Губы его беззвучно шевельнулись, голова с закрытыми глазами едва заметно качнулась из стороны в сторону.
— Ах ты вот как! — взбеленился «Ирод». Должно быть, на его мозг угнетающе подействовала тюремная обстановка: в последние дни он осатанел, будто находился на грани помешательства. — Ах ты вот как! Кормить его, кормить насильно! — завизжал «Ирод», и слюна полетела во все углы.
Жандармы разодрали узнику рот и стали запихивать туда куски застывшей каши.
«Что они делают! Что они делают! Ведь это смертельно, — думал Клеточников, бессильно изгибаясь в их мускулистых лапах. — Про предателя... не забыть... простучать».
Острая боль пронизала тело. Потеряв сознание, узник провалился в черную яму.
Смерть наступила через три дня.
14 июля 1883 года на Преображенском кладбище Санкт-Петербурга был похоронен по приказу полиции неизвестный, занесенный в документы как «Григорий Иванович Завитухин». Могила Завитухина ничем и нигде не была отмечена, и ее следы быстро затерялись.
Эпилог
Прошло сорок лет
Всесоюзное общество политкаторжан и ссыльных проводило пленарное заседание своего Центрального совета.
В парадный зал Музея Революции собрались люди из удивительных легенд: будто вышедшие из могил старики — герои террора восьмидесятых годов; ветераны «Союза борьбы»; бойцы баррикад; матросы Свеаборга, «Потемкина», «Памяти Азова». Казалось, живая история революции собралась в этом зале на торжественное заседание.

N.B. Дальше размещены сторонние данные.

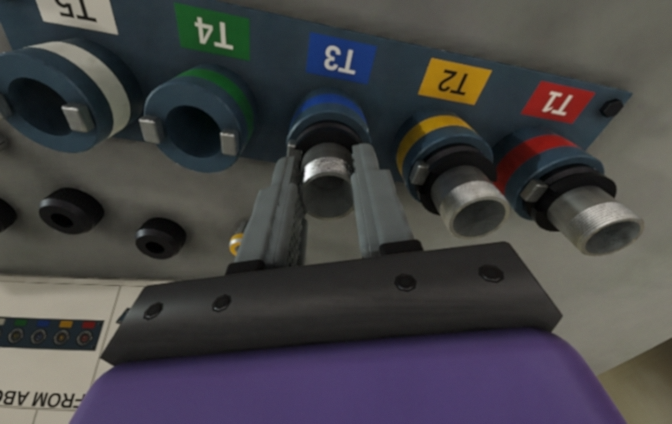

Бойцы делились бесценными воспоминаниями о давно минувших боях с самодержавием, о погибших товарищах, о поражениях и победах.
На сегодняшнем заседании главы из своей книги прочитала Прасковья Семеновна Ивановская, член Исполкома «Народной воли». Она писала о том, как бежала после двадцати лет заключения с карийской каторги и стала на воле хозяйкой квартиры, где готовилось покушение на Плеве.

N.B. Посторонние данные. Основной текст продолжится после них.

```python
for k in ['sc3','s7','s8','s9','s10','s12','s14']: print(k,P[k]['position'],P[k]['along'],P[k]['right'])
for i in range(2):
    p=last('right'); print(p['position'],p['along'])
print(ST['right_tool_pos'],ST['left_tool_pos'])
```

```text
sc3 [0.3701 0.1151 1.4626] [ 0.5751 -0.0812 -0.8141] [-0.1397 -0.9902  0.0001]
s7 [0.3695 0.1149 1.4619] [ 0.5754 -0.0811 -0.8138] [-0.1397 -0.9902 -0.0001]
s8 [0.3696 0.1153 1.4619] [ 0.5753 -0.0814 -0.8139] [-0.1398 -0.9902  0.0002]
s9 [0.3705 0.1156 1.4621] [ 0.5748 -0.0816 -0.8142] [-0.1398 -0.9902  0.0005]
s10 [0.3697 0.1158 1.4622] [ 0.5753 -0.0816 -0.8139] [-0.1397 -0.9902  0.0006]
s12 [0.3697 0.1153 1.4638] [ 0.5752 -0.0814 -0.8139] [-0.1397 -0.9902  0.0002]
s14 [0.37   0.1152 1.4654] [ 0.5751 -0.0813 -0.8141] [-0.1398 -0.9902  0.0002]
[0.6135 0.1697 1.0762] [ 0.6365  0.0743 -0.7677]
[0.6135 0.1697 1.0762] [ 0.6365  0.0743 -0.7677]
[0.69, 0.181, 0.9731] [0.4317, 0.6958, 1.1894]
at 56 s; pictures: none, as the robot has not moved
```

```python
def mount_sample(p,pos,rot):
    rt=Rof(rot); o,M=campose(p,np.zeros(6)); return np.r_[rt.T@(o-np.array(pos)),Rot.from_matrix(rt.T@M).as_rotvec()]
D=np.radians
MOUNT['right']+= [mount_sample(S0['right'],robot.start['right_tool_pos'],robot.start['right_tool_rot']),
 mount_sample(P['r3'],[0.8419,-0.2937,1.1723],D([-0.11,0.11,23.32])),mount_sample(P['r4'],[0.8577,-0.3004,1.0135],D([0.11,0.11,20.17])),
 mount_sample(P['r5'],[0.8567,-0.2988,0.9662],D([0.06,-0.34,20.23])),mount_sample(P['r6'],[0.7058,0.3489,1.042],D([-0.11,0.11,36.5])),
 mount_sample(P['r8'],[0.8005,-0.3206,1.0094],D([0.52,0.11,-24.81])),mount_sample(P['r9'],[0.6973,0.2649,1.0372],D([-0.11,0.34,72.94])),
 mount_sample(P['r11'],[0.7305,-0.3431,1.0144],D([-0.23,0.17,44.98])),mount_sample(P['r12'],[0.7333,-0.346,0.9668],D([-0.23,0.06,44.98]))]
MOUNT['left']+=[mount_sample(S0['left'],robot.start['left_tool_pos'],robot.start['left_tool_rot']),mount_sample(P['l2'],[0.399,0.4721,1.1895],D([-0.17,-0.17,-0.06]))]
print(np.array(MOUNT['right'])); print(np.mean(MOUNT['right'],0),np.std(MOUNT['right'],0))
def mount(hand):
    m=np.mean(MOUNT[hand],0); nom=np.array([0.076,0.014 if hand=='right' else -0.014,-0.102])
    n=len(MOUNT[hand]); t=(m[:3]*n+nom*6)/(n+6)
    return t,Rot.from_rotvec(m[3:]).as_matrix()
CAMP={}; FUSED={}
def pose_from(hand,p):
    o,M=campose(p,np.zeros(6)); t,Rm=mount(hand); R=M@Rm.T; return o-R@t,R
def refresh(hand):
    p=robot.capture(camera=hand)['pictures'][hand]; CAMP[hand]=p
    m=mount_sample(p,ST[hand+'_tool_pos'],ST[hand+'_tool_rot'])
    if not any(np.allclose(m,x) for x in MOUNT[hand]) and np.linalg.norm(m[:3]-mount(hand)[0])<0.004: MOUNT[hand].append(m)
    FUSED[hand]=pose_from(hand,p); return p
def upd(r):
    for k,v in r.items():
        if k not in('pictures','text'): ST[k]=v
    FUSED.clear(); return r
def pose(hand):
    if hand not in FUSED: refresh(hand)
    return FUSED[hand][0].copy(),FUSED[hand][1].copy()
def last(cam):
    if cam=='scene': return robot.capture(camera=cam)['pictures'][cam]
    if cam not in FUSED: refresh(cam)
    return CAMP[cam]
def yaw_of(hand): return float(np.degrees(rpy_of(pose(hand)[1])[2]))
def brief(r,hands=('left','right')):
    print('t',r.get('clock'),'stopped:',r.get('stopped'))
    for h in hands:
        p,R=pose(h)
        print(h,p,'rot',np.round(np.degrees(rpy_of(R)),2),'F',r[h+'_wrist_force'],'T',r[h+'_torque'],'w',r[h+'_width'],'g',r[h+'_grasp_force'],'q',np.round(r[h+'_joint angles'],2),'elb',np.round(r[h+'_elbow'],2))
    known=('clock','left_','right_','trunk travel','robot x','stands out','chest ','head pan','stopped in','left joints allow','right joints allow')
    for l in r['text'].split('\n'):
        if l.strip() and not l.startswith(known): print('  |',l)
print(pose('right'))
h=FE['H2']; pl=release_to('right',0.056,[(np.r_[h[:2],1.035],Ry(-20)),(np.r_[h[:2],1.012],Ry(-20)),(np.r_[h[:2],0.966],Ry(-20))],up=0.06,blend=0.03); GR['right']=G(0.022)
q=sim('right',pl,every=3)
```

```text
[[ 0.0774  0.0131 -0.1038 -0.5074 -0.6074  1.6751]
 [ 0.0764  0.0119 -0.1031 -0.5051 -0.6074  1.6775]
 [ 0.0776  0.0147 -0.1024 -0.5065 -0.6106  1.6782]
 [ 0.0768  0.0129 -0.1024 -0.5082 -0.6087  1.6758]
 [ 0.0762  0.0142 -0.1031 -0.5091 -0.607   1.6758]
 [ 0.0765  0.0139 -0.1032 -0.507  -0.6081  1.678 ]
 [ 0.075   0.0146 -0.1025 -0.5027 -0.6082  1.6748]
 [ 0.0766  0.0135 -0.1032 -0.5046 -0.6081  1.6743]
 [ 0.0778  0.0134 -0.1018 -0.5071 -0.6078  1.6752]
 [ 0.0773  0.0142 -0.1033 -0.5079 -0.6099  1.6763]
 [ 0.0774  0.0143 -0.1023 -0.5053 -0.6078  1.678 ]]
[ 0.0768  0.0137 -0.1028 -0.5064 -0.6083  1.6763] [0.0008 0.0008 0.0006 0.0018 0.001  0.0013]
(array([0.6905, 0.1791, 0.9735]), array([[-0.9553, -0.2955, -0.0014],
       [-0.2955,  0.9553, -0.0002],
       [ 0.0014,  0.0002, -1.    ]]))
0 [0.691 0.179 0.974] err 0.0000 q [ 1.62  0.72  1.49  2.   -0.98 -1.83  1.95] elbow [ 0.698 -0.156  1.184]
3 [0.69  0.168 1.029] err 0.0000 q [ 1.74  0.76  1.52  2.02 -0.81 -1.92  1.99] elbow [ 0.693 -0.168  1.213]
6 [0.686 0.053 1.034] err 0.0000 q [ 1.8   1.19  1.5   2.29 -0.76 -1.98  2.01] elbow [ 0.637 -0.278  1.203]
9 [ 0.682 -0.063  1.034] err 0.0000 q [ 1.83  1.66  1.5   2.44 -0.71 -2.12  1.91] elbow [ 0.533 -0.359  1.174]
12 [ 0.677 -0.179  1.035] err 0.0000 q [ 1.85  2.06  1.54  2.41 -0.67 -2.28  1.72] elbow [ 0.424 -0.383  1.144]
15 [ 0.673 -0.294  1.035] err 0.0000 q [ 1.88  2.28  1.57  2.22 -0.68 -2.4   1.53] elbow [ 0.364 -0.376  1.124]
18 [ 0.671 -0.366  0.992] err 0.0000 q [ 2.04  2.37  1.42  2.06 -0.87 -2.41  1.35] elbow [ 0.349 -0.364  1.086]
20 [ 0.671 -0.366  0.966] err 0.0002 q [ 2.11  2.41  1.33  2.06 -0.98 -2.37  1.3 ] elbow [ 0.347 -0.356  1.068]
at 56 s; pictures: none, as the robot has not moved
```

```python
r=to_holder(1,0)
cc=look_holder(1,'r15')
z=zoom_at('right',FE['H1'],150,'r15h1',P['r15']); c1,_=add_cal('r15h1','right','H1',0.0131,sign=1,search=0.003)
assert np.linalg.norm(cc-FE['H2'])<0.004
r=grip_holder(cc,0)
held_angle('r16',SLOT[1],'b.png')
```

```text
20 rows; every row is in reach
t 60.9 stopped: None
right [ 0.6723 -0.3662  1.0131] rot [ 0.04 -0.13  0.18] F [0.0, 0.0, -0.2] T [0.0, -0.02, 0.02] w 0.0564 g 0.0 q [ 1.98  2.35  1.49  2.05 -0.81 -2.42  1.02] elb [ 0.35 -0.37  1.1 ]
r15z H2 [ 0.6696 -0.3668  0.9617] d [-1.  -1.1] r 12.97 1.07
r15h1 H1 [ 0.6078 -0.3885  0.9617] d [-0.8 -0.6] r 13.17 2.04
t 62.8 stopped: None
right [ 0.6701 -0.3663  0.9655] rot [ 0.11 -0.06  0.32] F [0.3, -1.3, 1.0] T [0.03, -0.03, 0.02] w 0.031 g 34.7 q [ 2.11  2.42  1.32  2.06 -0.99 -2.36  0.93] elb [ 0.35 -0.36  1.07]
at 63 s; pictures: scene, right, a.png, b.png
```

Министр внутренних дел, любимец Николая И, Плеве был в клочья разорван бомбой Сазонова — ему отомстили через двадцать лет за погибших народовольцев.
В одной из глав своей книги Ивановская рассказывала о борьбе подпольщиков с Петром Рачковским, бывшим провокатором Юристом, некогда разоблаченным Клеточниковым. После ареста Николая Васильевича Рачковский официально был зачислен в штат департамента полиции. Впоследствии ведал всей заграничной агентурой царского правительства, а потом и Особым отделом департамента. Генерал, «крестный отец» провокатора Азефа и непосредственный начальник провокатора Гапона, Рачковский был едва ли не самым выдающимся деятелем и организатором политического сыска царской России.
— Ловкий и опасный был господин, — вдруг, оторвавшись от текста рукописи, сказала Прасковья Ивановна. — Только Клеточников мог с ним справиться...
После Ивановской выступала другая прославленная революционерка — Анна Васильевна Якимова. Член Исполнительного Комитета, соратница Желябова, знаменитая «хозяйка сырной лавки Кобозевых», она избегла смертной казни только потому, что ждала в тюрьме ребенка. В Трубецком бастионе родила она первенца. Как и Ивановская, она тоже была участницей охоты за министром Плеве и в общей сложности провела в крепости, на каторге и в ссылке около тридцати лет.
К сожалению, Якимова писала мало, но зато каждое ее выступление проливало свет на какой-нибудь загадочный момент в истории освободительной борьбы.
Вот и сегодня она рассказала не известную почти никому из присутствующих историю исчезновения главной динамитной мастерской народовольцев летом 1880 года.